The biggest offenders I see today are two-fold: those that try to “fix” the “problematic” aspects of a work, and those that “punch up” “boring” dialog and prose. I’m not going to get into the first one: it’s just bad, and that’s all that needs to be said. The second, that’s more egregious.

It might seem innocent to add a bit of character to text. A lot of translators, and especially editors, are/were aspiring writers. They might think it’s better to add some more flavor to whatever bland, normal stuff was there before. This is particularly true for video games, where the original authors’ hand and voice is usually felt a lot less in the writing, for precisely the reason that these are generally done by a team of writers. The biggest example I can think of is adding accents to characters in jrpg’s. Most of these characters tend to have the Standard Accent (ie, modern Tokyo accent) in the original Japanese text. But localization teams will add various “fantasy” (bad European, often British Isles) accents to characters. This has been happening since the early Final Fantasy games, and continues to this day.

Another way it’s done, seemingly more often these days, is simply punching the dialog up with more emotion. Lines can be mostly rewritten just to add a bit of spice to a particular dialog, or even character. Even exciting scenes get changed to dial it up to 11. To my immediate recollection both Genshin Impact and Dragalia Lost are particularly guilty of this, but they are merely examples.

What he actually says: “Thi-…This is…”

I shouldn’t have to point this out, but both of those things change the very tone of the game. This is basic writing stuff: tone is extremely important, and really sets the feelings the author wants to communicate. Thus, changing the tone is changing in translation a key component of the original writing, and really shouldn’t be done. But it keeps happening.

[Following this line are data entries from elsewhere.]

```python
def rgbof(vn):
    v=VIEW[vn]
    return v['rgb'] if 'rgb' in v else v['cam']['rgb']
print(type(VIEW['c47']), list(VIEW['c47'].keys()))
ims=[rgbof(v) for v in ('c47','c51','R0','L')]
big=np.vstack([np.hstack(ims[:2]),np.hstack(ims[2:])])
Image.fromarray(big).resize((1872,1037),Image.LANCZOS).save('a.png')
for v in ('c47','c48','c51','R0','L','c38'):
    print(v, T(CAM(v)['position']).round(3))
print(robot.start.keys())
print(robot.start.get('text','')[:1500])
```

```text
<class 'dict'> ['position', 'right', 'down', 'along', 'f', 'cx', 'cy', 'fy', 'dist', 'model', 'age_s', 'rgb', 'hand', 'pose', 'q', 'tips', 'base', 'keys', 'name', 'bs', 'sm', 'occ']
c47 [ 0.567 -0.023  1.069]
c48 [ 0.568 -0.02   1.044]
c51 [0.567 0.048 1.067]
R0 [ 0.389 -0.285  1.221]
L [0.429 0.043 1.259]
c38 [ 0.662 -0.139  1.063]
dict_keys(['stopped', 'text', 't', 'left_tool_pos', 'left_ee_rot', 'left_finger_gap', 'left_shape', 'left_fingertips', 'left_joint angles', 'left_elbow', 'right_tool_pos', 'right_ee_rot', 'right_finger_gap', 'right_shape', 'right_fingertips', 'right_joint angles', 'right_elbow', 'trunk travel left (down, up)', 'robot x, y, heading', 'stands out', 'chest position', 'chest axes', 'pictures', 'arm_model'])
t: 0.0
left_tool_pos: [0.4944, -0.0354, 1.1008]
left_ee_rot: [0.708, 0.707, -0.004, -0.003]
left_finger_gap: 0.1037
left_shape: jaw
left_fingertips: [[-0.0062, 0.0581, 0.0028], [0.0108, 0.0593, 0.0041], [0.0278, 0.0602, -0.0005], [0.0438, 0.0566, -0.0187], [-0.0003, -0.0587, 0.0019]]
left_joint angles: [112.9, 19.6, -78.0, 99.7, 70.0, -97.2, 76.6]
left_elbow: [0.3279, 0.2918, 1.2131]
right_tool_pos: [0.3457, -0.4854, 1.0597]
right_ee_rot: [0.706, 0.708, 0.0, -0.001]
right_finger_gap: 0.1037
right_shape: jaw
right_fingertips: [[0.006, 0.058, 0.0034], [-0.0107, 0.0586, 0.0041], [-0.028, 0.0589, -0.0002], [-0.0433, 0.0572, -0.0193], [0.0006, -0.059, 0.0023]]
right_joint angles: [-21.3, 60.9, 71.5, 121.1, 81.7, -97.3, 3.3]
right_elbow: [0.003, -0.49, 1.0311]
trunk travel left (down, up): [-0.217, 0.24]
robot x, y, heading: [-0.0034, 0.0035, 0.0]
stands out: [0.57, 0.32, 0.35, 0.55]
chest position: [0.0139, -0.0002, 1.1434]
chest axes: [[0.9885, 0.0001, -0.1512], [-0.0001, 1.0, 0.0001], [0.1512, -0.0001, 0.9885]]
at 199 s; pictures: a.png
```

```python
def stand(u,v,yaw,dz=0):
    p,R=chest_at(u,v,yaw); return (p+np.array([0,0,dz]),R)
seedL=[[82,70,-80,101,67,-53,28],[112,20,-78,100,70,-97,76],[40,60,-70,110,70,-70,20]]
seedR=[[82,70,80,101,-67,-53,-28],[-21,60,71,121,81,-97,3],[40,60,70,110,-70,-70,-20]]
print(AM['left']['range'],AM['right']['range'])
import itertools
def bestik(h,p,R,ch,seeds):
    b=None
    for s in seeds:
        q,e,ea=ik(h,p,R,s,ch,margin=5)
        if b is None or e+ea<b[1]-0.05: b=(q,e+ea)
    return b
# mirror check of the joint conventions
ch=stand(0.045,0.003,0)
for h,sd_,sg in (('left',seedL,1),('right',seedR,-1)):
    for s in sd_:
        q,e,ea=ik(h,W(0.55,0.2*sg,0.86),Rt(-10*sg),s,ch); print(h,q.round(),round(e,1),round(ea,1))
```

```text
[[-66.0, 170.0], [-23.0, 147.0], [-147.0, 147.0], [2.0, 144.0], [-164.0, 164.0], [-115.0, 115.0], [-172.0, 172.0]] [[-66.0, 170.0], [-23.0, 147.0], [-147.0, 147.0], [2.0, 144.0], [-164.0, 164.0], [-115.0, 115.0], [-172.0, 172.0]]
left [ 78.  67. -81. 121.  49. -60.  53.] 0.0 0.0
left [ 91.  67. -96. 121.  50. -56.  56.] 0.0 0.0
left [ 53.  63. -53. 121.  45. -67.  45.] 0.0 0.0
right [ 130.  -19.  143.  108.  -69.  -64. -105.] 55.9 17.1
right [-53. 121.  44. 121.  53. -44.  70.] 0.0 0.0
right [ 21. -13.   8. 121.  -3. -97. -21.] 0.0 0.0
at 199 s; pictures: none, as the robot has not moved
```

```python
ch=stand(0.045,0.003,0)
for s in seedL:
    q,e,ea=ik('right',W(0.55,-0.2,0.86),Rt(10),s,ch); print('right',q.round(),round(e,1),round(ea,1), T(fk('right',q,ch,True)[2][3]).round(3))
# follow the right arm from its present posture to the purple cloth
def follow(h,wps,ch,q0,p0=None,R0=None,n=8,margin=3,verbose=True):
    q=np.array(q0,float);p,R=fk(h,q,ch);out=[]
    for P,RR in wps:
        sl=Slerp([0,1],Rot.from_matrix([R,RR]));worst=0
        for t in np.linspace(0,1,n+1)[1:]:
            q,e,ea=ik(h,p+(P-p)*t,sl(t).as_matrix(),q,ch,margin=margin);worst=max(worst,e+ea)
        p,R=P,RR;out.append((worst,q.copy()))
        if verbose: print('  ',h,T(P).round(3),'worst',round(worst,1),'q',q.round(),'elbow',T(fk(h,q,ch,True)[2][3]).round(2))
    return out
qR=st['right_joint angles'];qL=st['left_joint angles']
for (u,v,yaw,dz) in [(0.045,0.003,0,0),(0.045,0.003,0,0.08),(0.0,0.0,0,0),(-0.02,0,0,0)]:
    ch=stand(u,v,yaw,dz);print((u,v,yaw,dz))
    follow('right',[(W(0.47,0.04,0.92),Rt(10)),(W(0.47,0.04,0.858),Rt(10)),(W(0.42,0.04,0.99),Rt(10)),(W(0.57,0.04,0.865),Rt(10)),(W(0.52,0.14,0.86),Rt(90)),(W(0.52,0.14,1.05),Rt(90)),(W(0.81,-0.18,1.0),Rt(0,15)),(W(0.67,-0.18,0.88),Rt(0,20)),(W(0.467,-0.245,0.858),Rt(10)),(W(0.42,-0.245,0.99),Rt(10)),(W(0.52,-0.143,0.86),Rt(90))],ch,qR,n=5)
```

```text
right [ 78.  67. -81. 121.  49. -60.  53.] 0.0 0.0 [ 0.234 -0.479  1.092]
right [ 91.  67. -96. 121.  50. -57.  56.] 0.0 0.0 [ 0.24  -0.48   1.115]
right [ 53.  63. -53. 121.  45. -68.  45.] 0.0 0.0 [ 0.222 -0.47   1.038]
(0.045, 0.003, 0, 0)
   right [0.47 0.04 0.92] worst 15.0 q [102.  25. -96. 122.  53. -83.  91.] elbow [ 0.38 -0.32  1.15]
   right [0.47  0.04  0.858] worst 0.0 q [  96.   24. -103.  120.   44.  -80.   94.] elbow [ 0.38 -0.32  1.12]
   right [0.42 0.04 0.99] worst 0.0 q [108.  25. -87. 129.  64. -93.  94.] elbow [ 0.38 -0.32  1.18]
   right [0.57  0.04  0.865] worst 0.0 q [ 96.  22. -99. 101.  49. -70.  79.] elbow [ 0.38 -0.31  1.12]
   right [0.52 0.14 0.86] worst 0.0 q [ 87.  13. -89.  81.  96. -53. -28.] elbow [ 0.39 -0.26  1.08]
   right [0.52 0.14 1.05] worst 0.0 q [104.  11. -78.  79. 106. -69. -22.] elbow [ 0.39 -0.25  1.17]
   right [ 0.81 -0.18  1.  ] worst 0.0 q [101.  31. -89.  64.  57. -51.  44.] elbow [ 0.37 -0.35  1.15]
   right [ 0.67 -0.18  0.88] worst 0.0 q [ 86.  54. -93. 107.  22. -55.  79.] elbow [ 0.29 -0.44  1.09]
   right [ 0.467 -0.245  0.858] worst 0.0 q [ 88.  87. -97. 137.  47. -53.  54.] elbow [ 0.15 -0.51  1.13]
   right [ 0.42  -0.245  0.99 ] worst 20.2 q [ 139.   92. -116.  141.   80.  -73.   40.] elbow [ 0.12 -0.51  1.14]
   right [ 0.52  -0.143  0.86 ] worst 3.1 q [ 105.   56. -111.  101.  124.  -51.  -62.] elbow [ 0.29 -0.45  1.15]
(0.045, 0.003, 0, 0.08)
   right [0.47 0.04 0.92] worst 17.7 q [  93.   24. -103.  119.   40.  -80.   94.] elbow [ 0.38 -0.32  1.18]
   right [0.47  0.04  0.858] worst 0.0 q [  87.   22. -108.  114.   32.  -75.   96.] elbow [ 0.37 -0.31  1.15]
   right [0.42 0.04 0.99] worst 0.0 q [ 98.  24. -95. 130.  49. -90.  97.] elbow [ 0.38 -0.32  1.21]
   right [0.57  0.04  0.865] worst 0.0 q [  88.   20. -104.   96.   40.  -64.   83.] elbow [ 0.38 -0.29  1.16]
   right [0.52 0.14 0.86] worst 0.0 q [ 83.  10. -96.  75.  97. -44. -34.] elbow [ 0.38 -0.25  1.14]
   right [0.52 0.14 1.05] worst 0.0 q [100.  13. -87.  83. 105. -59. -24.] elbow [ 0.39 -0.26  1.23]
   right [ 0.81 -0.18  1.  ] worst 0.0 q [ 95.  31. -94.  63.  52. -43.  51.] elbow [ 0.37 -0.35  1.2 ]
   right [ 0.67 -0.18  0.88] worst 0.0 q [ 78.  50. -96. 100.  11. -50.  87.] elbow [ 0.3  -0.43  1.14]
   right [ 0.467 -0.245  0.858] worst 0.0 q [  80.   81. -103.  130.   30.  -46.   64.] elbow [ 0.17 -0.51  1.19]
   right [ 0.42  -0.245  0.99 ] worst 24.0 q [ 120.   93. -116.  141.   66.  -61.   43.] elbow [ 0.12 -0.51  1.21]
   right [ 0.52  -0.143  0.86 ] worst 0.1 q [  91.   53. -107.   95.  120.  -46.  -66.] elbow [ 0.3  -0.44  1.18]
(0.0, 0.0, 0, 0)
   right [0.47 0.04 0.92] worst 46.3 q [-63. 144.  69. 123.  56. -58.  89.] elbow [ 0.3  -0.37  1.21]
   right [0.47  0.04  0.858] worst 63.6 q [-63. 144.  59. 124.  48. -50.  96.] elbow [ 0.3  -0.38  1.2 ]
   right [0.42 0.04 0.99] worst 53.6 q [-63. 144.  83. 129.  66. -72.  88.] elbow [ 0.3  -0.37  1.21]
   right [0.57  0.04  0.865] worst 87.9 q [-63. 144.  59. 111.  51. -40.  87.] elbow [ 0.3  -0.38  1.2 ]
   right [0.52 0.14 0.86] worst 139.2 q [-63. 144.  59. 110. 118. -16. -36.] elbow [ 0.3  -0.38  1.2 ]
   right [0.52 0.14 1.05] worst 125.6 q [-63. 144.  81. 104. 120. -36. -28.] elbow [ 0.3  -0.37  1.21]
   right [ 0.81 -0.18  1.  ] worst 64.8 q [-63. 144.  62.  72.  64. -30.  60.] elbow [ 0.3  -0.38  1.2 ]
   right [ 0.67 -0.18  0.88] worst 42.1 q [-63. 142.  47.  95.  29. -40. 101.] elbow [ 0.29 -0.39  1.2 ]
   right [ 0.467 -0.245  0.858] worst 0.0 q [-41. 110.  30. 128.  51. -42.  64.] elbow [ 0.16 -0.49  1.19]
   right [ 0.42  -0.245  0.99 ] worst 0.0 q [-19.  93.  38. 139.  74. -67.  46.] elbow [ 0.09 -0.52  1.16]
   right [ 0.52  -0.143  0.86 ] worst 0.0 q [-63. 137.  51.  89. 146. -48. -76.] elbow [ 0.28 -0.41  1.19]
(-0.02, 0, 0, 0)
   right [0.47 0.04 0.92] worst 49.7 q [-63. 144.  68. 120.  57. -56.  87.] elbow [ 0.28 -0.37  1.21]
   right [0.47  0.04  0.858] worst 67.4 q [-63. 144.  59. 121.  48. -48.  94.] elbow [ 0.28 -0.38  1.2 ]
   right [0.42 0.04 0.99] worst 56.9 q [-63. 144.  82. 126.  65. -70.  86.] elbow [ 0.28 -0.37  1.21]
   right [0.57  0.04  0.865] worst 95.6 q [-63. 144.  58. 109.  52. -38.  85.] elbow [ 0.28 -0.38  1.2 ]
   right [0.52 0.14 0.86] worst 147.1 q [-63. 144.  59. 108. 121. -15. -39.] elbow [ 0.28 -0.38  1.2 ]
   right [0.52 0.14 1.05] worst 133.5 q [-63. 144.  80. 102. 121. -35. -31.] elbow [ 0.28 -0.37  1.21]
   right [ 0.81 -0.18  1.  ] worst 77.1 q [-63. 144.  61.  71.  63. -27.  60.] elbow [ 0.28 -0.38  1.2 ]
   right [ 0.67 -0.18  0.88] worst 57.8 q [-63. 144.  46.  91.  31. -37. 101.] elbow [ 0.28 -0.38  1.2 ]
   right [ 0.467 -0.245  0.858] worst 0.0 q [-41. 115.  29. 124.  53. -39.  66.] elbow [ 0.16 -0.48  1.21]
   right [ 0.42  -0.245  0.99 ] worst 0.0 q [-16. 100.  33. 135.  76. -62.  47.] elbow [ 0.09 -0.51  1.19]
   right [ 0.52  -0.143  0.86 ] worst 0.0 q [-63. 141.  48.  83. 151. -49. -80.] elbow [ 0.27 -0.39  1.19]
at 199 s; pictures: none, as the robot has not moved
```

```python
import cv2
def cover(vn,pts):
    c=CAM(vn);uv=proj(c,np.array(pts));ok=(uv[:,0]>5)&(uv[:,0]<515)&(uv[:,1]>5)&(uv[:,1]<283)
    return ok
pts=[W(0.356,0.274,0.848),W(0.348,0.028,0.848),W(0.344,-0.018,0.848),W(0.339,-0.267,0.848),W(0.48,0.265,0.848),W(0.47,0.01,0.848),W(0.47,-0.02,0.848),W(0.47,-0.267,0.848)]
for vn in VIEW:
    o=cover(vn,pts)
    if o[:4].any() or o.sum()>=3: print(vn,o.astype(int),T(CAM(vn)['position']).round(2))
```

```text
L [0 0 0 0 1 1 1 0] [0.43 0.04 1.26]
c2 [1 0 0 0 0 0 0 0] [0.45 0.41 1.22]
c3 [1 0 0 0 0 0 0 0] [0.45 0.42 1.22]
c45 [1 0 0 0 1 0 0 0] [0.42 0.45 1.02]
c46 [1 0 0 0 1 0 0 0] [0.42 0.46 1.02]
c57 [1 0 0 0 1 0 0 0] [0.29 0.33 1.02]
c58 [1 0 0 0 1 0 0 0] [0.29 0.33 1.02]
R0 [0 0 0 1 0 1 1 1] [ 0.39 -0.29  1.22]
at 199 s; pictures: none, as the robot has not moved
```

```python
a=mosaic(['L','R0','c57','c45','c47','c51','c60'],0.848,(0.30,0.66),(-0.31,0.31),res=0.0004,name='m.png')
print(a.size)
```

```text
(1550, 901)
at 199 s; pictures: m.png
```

Another big, disrespectful liberty that translators can make is to change names. A name can be a key component in a character’s identity, and changing that can change the story. Or it could be completely immaterial. But either way, the original author meant for that character to have that name. Now, there are some factors that might justify a changed name; one that immediately comes to mind is if the name is a word, where the meaning of the word is the key part of the name. This is mostly true for nicknames, but context is key. For example, you wouldn’t keep a character’s nickname as Inu, since the meaning of “inu” is what’s important; no, changing it to Dog would be better in that case. However, you would really have to think about changing a Spanish character’s name from Esperanza to Hope – “Esperanza” (and “Hope”) are real names, so you’d really have to think of the context, and the author’s intent. But changing a character’s name from Johan to Dave – or even John – that’s a bad thing.

Yet, translators do it all the time. I’m going to use Dragalia Lost as an example. I made a spreadsheet with all the characters and dragons that I could easily get both the Japanese and English name (basically, playable characters and dragons, and the ones from the current event), comparing the two. Now, to be fair, most of the names haven’t changed. Some are only slight changes, but fine (still unnecessary, though). But others are big changes, for no good reason. Since many of those are main characters, either in events or in the main story, they make more of an impression that some low-rarity character that might not ever have their name said aloud. And it just doesn’t make sense, most of the time: why make these changes, almost always completely unjustified, when over 60% of the time the names are completely correct and unchanged? (Some of it, I can tell, is incompetence, and some of it is someone thinking they’re more clever than the original creator.)

All in all, I want my translations to say what’s actually being said. Or at least something quite close to it. Certainly with the same meaning. I don’t want some other writer’s idea of what actually should have been said. I’m at a babby-level of Japanese, yet I still catch things very wrong with translations, and that shouldn’t be.